I was bullied badly at school ... I was looking at old school photos a few days ago which has set off some difficult memories , and I think as I’ve gotten older I’ve actually felt much worse about it all . If I think too much I start crying . I left school ten years ago at 18 so I can’t understand why it still plays on my mind now .

For example at lunchtime I was always alone, so I had to hide behind buildings so no one found me . I used to pretend I liked that but I hated it and I remember crying a lot at the time . If they did find me I had food thrown at me, and there was a hell of a lot of sexualised stuff as well that I think was assault .

It was never entirely sorted because if one person/group stopped another started, and was that way until I was 17 or so . I had ‘friends’ from age 16 but I knew they were laughing at me behind my back, sometimes more blatantly than others .

I find myself questioning why, what I did that I could have done differently, if I was skinny , if I’d done my hair or make up or wore different clothes or was more ‘normal’ they’d not have laughed . I hardly look at photos of myself from that time period .

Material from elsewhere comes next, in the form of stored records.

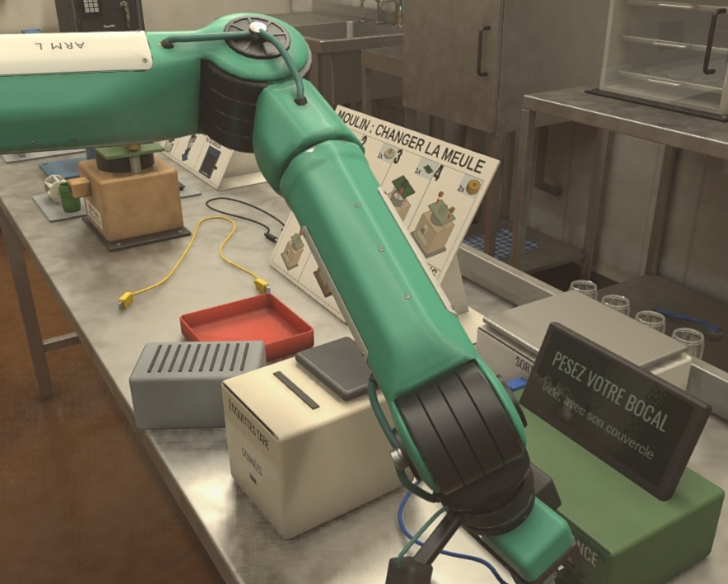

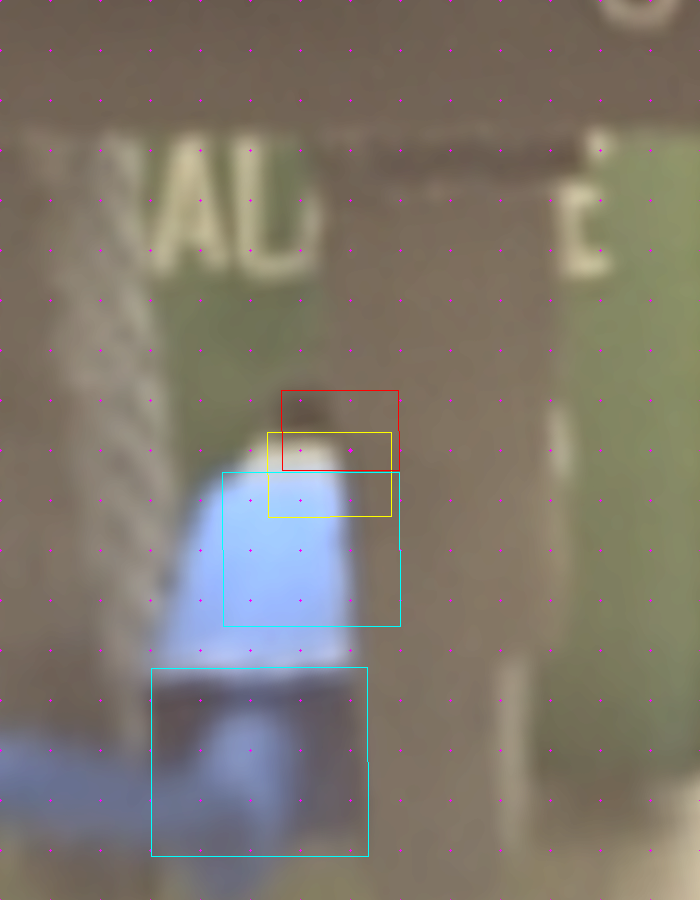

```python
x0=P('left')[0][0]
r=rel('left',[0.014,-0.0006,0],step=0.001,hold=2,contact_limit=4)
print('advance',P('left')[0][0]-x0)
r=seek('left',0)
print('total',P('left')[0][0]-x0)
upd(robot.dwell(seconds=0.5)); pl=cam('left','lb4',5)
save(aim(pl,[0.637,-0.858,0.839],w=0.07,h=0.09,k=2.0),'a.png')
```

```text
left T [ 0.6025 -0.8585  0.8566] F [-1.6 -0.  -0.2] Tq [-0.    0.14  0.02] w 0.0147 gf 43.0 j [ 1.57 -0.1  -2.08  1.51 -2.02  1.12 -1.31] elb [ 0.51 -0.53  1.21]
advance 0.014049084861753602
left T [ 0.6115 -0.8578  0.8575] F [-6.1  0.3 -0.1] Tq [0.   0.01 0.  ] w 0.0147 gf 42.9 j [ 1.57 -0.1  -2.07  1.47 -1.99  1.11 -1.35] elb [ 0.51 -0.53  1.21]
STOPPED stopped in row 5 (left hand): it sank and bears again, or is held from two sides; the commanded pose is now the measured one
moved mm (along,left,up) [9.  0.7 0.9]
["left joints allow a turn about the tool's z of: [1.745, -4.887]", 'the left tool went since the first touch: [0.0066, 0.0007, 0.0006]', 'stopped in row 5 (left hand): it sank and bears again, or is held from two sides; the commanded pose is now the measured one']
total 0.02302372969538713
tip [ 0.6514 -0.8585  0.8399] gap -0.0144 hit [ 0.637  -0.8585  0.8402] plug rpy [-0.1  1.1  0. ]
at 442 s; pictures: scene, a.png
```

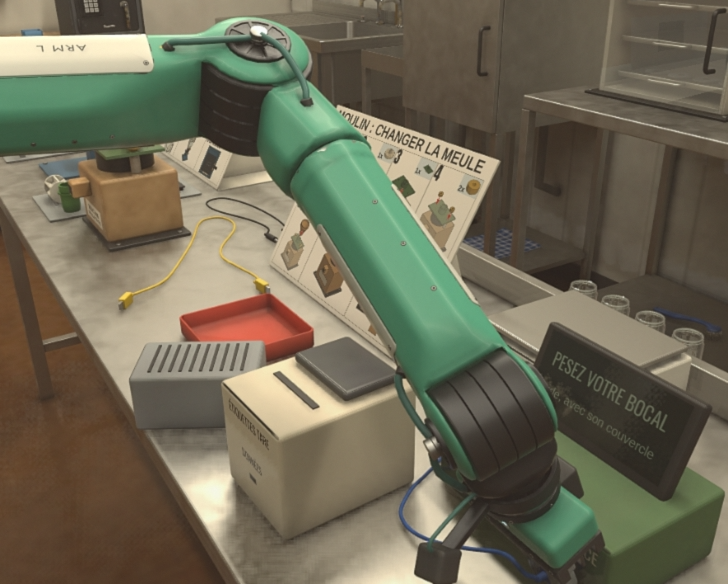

I’m much older now and I don’t have friends now because I’m scared they will feel the same way , I never let my guard down with my peers or older children/teenagers . Even my own cousins (17-30ish) I find I worry that they’re laughing at me .

I don’t understand why something that doesn’t happen now except in my own head (iyswim) should continue to upset me . Surely I should be ‘over’ it ?!

OP posts:
billy1966 · 20/09/2019 18:31

OP, you poor pet. That's hard to read, not to mind to have lived through. I wish I could give you a hug.

I'm certainly no therapist but you sound as if you have symptoms of something like PTSD. It sounds like you went through the most awful of times.

I think you are being very hard on yourself, thinking you can move on from this on your own.

I would suggest it could be very helpful to look for counseling and emotional support to help you deal with the huge hurt you feel.

To put your hugely justified hurt in perspective, my eldest didn't settle in his first year in secondary. He was quiet and hadn't any friends that he clicked with and spent lunch on his own. Now nobody was being unkind in anyway but he was lonely and sad. His father and I were heartbroken for him while trying to jolly him along. It all worked out very well for him the following year but we will never forget our upset and worry for him.
This is absolutely nothing compared with what you have gone through but 6 years later, I still feel myself filling up when I think of that time for my darling boy.

What you have experienced is hugely painful. You need to acknowledge this before you can move forward. No wonder you cry when you see those painful photos. No doubt you'd like to hug that younger you. Why wouldn't you.